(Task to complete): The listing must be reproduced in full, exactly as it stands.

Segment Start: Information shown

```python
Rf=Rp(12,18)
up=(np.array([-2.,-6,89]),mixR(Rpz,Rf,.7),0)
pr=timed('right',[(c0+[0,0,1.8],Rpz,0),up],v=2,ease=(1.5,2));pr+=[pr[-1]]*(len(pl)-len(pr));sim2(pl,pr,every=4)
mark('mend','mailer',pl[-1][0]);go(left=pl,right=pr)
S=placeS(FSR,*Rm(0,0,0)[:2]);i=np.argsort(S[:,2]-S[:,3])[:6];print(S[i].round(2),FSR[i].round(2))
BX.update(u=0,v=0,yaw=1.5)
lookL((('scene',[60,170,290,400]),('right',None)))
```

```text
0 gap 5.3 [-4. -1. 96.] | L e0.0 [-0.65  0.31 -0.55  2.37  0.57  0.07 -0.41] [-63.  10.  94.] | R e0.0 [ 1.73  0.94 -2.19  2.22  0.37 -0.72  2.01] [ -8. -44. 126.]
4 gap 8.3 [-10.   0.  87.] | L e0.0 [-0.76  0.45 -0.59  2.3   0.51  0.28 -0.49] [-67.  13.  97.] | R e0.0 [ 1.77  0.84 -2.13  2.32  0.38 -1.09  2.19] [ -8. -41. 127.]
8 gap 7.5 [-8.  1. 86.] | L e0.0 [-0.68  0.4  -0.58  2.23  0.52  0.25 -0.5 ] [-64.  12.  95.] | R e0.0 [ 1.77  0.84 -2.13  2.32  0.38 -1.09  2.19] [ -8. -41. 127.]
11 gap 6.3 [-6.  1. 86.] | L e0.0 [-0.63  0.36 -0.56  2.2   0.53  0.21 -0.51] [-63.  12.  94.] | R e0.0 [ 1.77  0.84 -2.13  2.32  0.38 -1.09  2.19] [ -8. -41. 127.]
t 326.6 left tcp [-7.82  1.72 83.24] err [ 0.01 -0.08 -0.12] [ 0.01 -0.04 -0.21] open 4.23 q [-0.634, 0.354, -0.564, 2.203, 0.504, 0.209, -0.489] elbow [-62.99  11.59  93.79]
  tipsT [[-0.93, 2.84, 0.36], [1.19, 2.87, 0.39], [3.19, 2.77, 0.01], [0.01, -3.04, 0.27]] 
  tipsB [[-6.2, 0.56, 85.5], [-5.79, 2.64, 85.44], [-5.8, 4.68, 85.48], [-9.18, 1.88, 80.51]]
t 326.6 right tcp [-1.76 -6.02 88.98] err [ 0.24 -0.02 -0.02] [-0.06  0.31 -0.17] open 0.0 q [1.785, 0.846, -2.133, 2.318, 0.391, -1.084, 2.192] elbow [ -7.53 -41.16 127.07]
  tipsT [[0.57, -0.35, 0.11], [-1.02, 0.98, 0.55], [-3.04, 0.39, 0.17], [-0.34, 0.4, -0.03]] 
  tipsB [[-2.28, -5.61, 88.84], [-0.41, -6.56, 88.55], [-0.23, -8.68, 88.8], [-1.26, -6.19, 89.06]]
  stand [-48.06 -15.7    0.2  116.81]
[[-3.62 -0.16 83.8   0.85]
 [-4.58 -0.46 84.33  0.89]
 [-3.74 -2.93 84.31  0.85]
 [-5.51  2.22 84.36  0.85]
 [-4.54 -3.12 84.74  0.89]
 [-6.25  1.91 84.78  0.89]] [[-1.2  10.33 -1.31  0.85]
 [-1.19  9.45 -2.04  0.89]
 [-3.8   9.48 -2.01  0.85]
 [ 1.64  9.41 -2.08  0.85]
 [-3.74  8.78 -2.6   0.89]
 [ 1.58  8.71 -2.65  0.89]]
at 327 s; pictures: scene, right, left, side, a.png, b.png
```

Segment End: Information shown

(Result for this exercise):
```python
Rf=Rp(12,18)
up=(np.array([-2.,-6,89]),mixR(Rpz,Rf,.7),0)
pr=timed('right',[(c0+[0,0,1.8],Rpz,0),up],v=2,ease=(1.5,2));pr+=[pr[-1]]*(len(pl)-len(pr));sim2(pl,pr,every=4)
mark('mend','mailer',pl[-1][0]);go(left=pl,right=pr)
S=placeS(FSR,*Rm(0,0,0)[:2]);i=np.argsort(S[:,2]-S[:,3])[:6];print(S[i].round(2),FSR[i].round(2))
BX.update(u=0,v=0,yaw=1.5)
lookL((('scene',[60,170,290,400]),('right',None)))
```

```text
0 gap 5.3 [-4. -1. 96.] | L e0.0 [-0.65  0.31 -0.55  2.37  0.57  0.07 -0.41] [-63.  10.  94.] | R e0.0 [ 1.73  0.94 -2.19  2.22  0.37 -0.72  2.01] [ -8. -44. 126.]
4 gap 8.3 [-10.   0.  87.] | L e0.0 [-0.76  0.45 -0.59  2.3   0.51  0.28 -0.49] [-67.  13.  97.] | R e0.0 [ 1.77  0.84 -2.13  2.32  0.38 -1.09  2.19] [ -8. -41. 127.]
8 gap 7.5 [-8.  1. 86.] | L e0.0 [-0.68  0.4  -0.58  2.23  0.52  0.25 -0.5 ] [-64.  12.  95.] | R e0.0 [ 1.77  0.84 -2.13  2.32  0.38 -1.09  2.19] [ -8. -41. 127.]
11 gap 6.3 [-6.  1. 86.] | L e0.0 [-0.63  0.36 -0.56  2.2   0.53  0.21 -0.51] [-63.  12.  94.] | R e0.0 [ 1.77  0.84 -2.13  2.32  0.38 -1.09  2.19] [ -8. -41. 127.]
t 326.6 left tcp [-7.82  1.72 83.24] err [ 0.01 -0.08 -0.12] [ 0.01 -0.04 -0.21] open 4.23 q [-0.634, 0.354, -0.564, 2.203, 0.504, 0.209, -0.489] elbow [-62.99  11.59  93.79]
  tipsT [[-0.93, 2.84, 0.36], [1.19, 2.87, 0.39], [3.19, 2.77, 0.01], [0.01, -3.04, 0.27]] 
  tipsB [[-6.2, 0.56, 85.5], [-5.79, 2.64, 85.44], [-5.8, 4.68, 85.48], [-9.18, 1.88, 80.51]]
t 326.6 right tcp [-1.76 -6.02 88.98] err [ 0.24 -0.02 -0.02] [-0.06  0.31 -0.17] open 0.0 q [1.785, 0.846, -2.133, 2.318, 0.391, -1.084, 2.192] elbow [ -7.53 -41.16 127.07]
  tipsT [[0.57, -0.35, 0.11], [-1.02, 0.98, 0.55], [-3.04, 0.39, 0.17], [-0.34, 0.4, -0.03]] 
  tipsB [[-2.28, -5.61, 88.84], [-0.41, -6.56, 88.55], [-0.23, -8.68, 88.8], [-1.26, -6.19, 89.06]]
  stand [-48.06 -15.7    0.2  116.81]
[[-3.62 -0.16 83.8   0.85]
 [-4.58 -0.46 84.33  0.89]
 [-3.74 -2.93 84.31  0.85]
 [-5.51  2.22 84.36  0.85]
 [-4.54 -3.12 84.74  0.89]
 [-6.25  1.91 84.78  0.89]] [[-1.2  10.33 -1.31  0.85]
 [-1.19  9.45 -2.04  0.89]
 [-3.8   9.48 -2.01  0.85]
 [ 1.64  9.41 -2.08  0.85]
 [-3.74  8.78 -2.6   0.89]
 [ 1.58  8.71 -2.65  0.89]]
at 327 s; pictures: scene, right, left, side, a.png, b.png
```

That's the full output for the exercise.